= John Moody (British Army officer) =

British Army officer

John Moody (c. 1677 - 1736) was an officer in the British army who served as deputy governor of Placentia from 1714 to 1717.

In 1703, Moody was named a lieutenant serving with Michael Richards in Newfoundland. When Thomas Lloyd was removed from command of the garrison at St. John's in October 1704, Moody was left in charge. In January 1705, Moody's men at Fort William were attacked by French troops from Placentia; although heavily outnumbered, they were able to hold off the enemy. As a result, in 1707, he was named a lieutenant in the Coldstream Guards. When Britain was given control of Placentia by the Treaty of Utrecht, Moody was promoted to lieutenant-colonel and appointed deputy governor of Placentia; at the time, Placentia fell under the control of the governor of Nova Scotia, Francis Nicholson.

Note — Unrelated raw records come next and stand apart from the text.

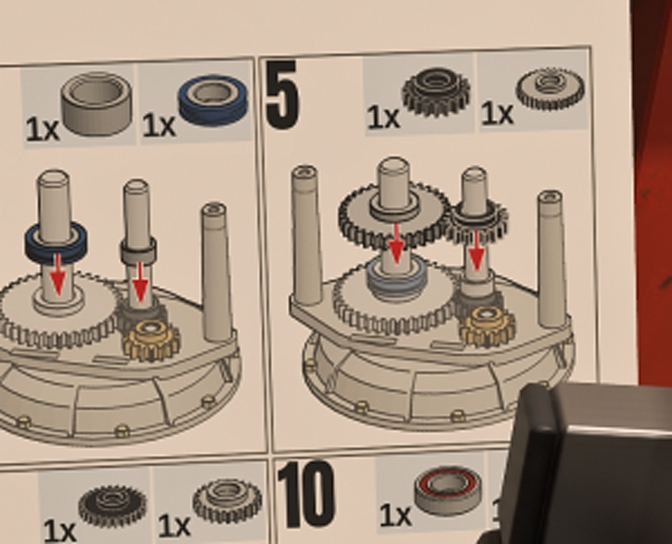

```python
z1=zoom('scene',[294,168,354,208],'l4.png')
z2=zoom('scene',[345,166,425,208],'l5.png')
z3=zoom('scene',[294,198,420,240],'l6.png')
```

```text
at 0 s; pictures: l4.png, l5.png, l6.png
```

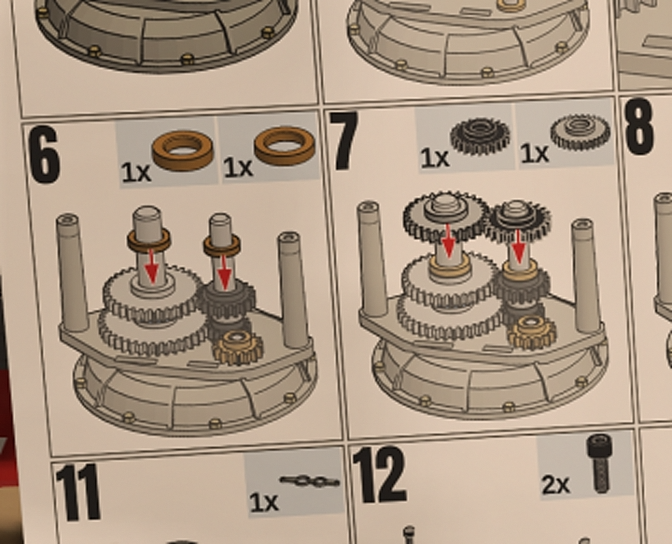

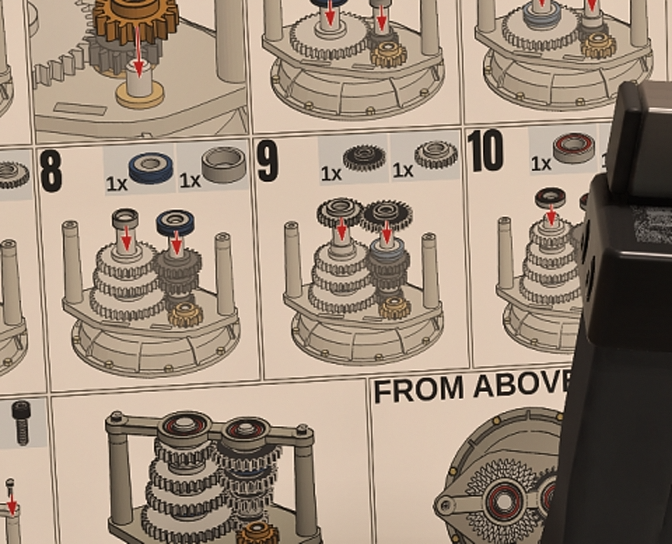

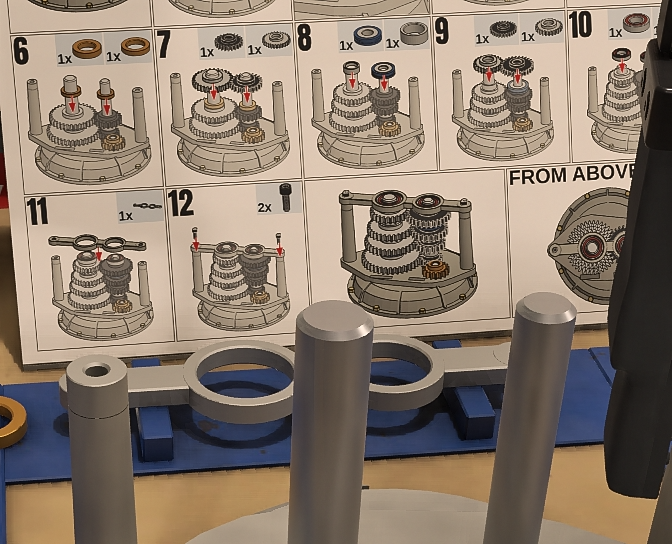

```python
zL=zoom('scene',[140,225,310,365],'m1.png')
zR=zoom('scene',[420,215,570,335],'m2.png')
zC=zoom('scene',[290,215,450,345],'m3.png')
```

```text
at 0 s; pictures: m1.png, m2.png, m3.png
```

Moody was able to purchase the estates of the departing French residents; this brought him into conflict with English fishing captains who visited the area and who used areas on shore to store and dry their catch.

He was called back to England in 1717 to answer complaints laid against him and to settle the garrison's accounts. Martin Purcell was named to the position of deputy governor but never came to Newfoundland. Moody settled in London, where he lived on half-pay until his death.